ChatAD: Reasoning-Enhanced Time-Series Anomaly Detection with Multi-Turn Instruction Evolution
Hui Sun, Chang Xu, Haonan Xie, Hao Li, Yuhao Huang, Chuheng Zhang, Ming Jin, Xiaoguang Liu, Gang Wang, Jiang Bian
TL;DR
ChatAD introduces a reasoning-enhanced approach to time-series anomaly detection by leveraging a multi-agent Time Series Evolution framework (TSEvol) to synthesize rich, multi-turn reasoning data (TSEData-20K) for training a family of ChatAD models.
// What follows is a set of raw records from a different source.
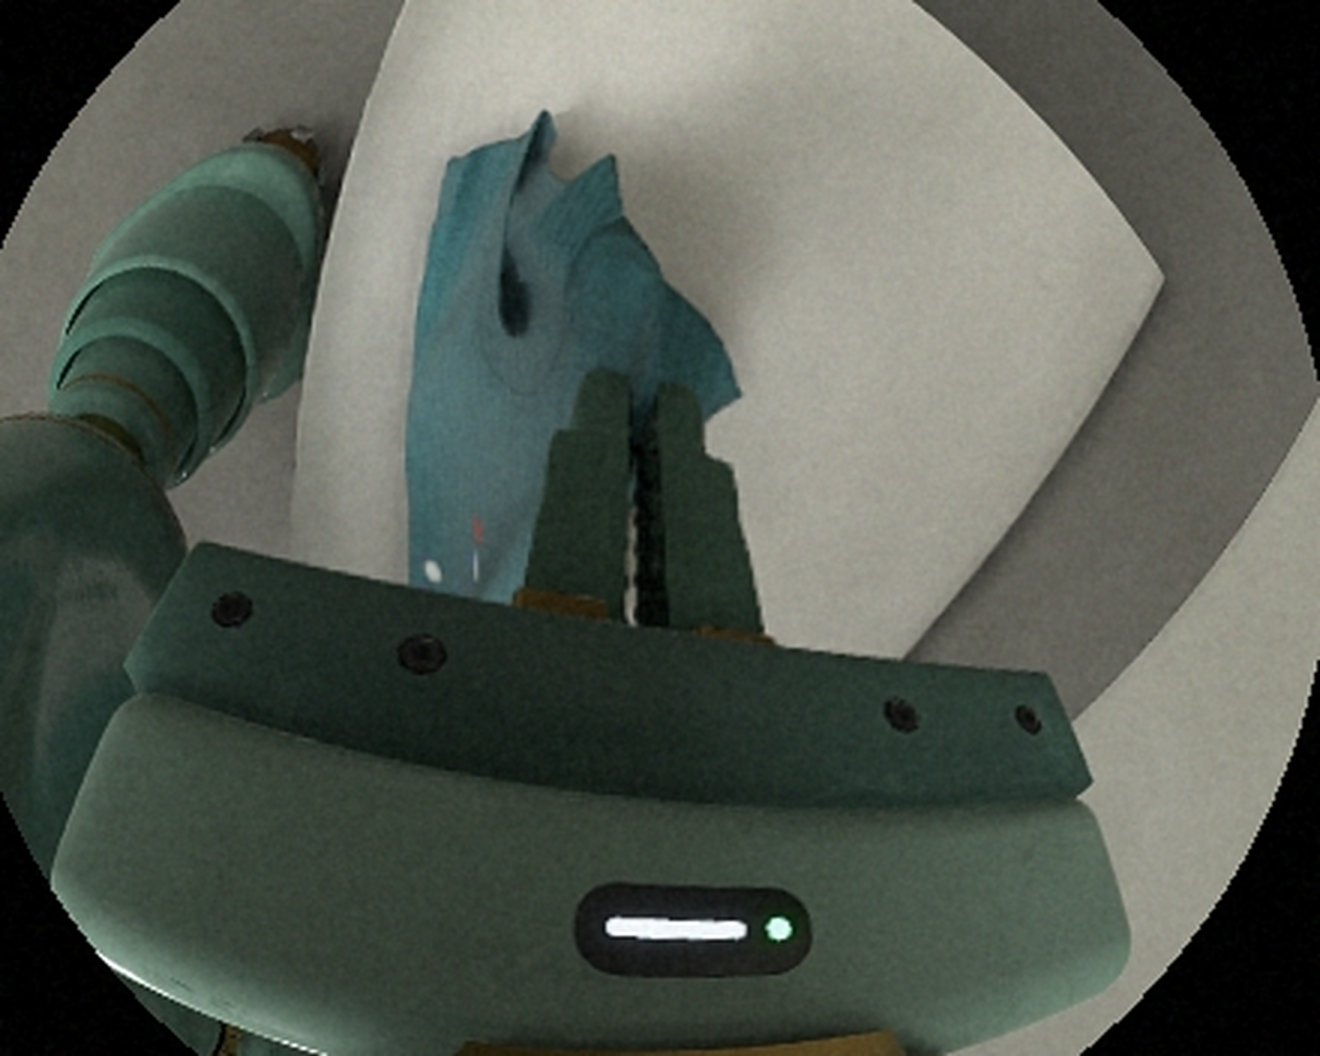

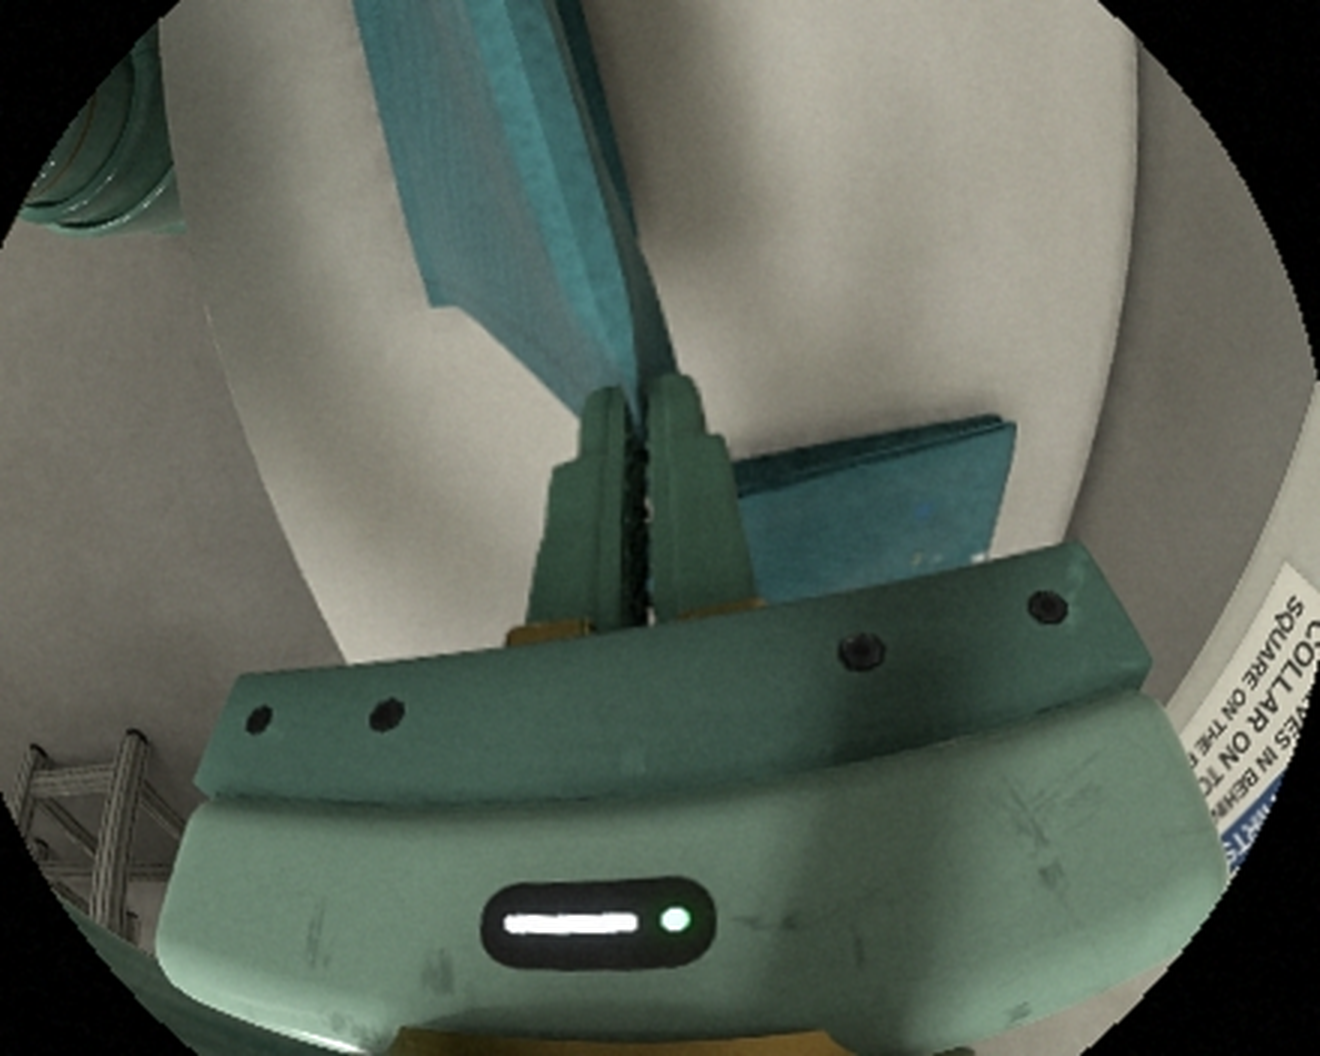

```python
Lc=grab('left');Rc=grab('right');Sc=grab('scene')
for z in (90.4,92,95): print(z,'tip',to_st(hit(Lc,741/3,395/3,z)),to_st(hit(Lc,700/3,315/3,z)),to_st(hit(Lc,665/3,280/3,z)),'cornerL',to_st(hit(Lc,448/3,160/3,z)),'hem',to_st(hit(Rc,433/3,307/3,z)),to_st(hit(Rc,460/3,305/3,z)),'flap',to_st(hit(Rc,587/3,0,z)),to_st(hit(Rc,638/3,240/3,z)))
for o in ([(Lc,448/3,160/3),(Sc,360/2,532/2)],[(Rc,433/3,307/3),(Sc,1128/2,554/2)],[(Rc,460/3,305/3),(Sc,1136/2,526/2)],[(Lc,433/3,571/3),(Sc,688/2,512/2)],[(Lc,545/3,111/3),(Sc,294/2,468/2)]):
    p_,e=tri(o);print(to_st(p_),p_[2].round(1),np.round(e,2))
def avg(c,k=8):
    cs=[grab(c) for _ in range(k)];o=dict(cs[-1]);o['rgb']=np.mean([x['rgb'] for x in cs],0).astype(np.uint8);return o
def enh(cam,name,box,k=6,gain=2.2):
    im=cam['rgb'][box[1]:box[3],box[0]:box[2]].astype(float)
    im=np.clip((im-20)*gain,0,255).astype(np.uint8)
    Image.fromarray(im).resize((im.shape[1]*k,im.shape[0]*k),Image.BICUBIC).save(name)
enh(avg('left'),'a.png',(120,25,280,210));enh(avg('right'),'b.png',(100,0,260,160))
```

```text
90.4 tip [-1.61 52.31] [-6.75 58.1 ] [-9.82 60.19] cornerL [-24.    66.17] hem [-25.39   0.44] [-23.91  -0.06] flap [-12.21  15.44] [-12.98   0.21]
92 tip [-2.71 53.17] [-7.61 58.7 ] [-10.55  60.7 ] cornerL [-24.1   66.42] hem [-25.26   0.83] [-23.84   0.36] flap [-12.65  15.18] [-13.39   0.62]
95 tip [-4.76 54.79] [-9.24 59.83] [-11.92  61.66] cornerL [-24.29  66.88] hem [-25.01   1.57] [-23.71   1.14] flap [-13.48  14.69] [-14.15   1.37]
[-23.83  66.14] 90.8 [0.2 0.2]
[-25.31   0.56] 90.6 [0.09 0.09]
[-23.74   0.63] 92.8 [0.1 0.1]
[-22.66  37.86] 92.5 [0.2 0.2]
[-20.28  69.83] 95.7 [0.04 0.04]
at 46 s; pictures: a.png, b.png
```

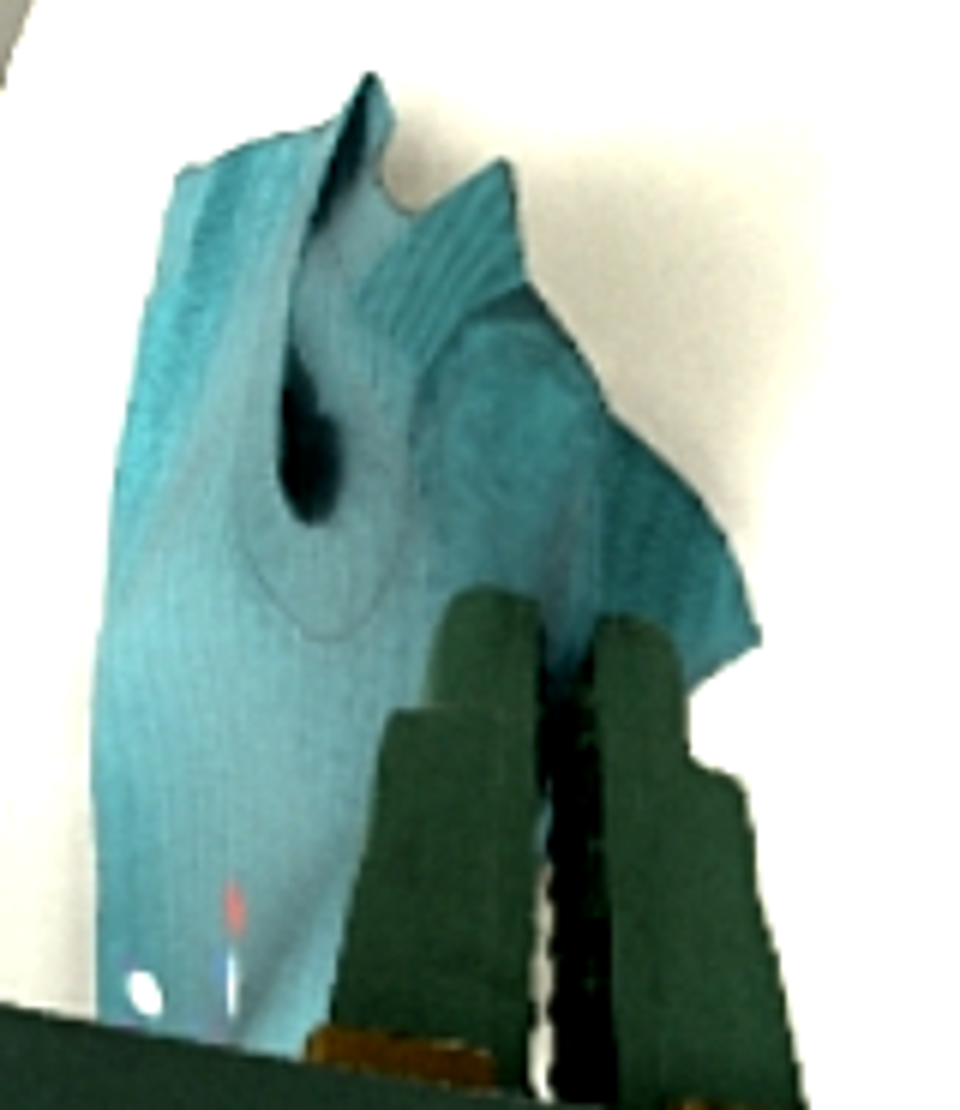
It couples this data with Time Series Kahneman-Tversky Optimization (TKTO) to improve cross-task generalization across classification, forecasting, and imputation, and validates performance with LLADBench across seven datasets. The results show substantial gains in single-turn AD accuracy and F1, dramatic reductions in false positives, and strong multi-turn dialogue capabilities, underscoring the value of explicit reasoning and interactive data evolution for TS tasks. Despite strong performance, the work notes limitations of current transformer-based models in fully capturing numeric patterns and points to future directions in TS-tailored architectures and multi-modal extensions to broaden applicability.
Abstract
LLM-driven Anomaly Detection (AD) helps enhance the understanding and explanatory abilities of anomalous behaviors in Time Series (TS). Existing methods face challenges of inadequate reasoning ability, deficient multi-turn dialogue capability, and narrow generalization. To this end, we 1) propose a multi-agent-based TS Evolution algorithm named TSEvol. On top of it, we 2) introduce the AD reasoning and multi-turn dialogue Dataset TSEData-20K and contribute the Chatbot family for AD, including ChatAD-Llama3-8B, Qwen2.5-7B, and Mistral-7B. Furthermore, 3) we propose the TS Kahneman-Tversky Optimization (TKTO) to enhance ChatAD's cross-task generalization capability. Lastly, 4) we propose a LLM-driven Learning-based AD Benchmark LLADBench to evaluate the performance of ChatAD and nine baselines across seven datasets and tasks. Our three ChatAD models achieve substantial gains, up to 34.50% in accuracy, 34.71% in F1, and a 37.42% reduction in false positives. Besides, via KTKO, our optimized ChatAD achieves competitive performance in reasoning and cross-task generalization on classification, forecasting, and imputation.